Le numérique, et notamment le BIM, joue un rôle structurant dans cette évolution. Il facilite la conception paramétrique, fluidifie la coordination entre les acteurs et favorise l’intégration de systèmes hybrides. Enfin, les innovations en matière de durabilité — bois modifié, traitements écologiques, optimisation de la ressource — renforcent la longévité des ouvrages.
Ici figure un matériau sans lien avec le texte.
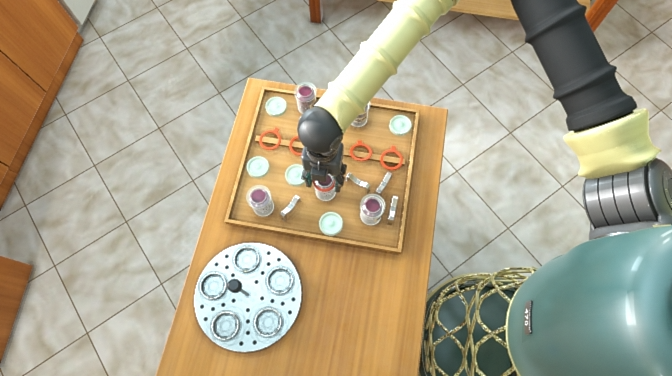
Ces avancées, désormais visibles de manière concrète, ont permis au bois de sortir de la niche pour devenir un matériau de projet à part entière.
CDM // Le bois connaît un regain d’intérêt dans l’architecture contemporaine. Comment expliquez- vous cet engouement et quelles perspectives cela ouvre-t-il pour son développement dans les projets urbains et architecturaux ?
S.P // Le retour en force du bois dans l’architecture contemporaine s’explique par une convergence entre impératifs environnementaux et aspirations sociétales. Matériau bas carbone, le bois s’inscrit naturellement dans les objectifs de sobriété que les politiques publiques imposent à la construction. Mais son succès ne tient pas uniquement à sa performance environnementale : il offre une qualité d’usage, une matérialité et un confort sensoriel devenus essentiels dans les attentes des usagers.
Les avancées techniques ont levé de nombreux freins : résistance au feu, acoustique, stabilité dimensionnelle. Elles permettent aujourd’hui d’envisager des projets de grande hauteur, des équipements publics ou des opérations tertiaires complexes. En milieu urbain, le bois ouvre des
perspectives inédites pour la densification douce, les surélévations et les restructurations légères. Ce regain s’inscrit ainsi dans un mouvement plus large qui redéfinit la manière de concevoir la ville contemporaine.
CDM // Quels sont les axes de développement et les ambitions du Carrefour International du Bois pour les prochaines éditions, notamment en matière d’innovation, d’ouverture internationale et de valorisation de la filière ?
S.P // Le Carrefour International du Bois entend renforcer son rôle de plateforme de référence pour les professionnels, et en particulier les prescripteurs. Avec plus de 630 exposants issus d’une quarantaine de pays et une part croissante de visiteurs internationaux, le salon affirme sa position de carrefour stratégique pour la filière. Les prochaines éditions mettront davantage l’accent sur les solutions constructives bois, les innovations industrielles, les enjeux carbone et les évolutions réglementaires.
L’événement ambitionne également d’élargir son ouverture internationale tout en intégrant plus
fortement les questions liées à la gestion forestière et aux écosystèmes. L’objectif est de proposer un espace où l’architecture, l’industrie et la forêt dialoguent à parts égales, et d’offrir aux architectes un outil concret pour comprendre, comparer et prescrire les solutions bois de demain.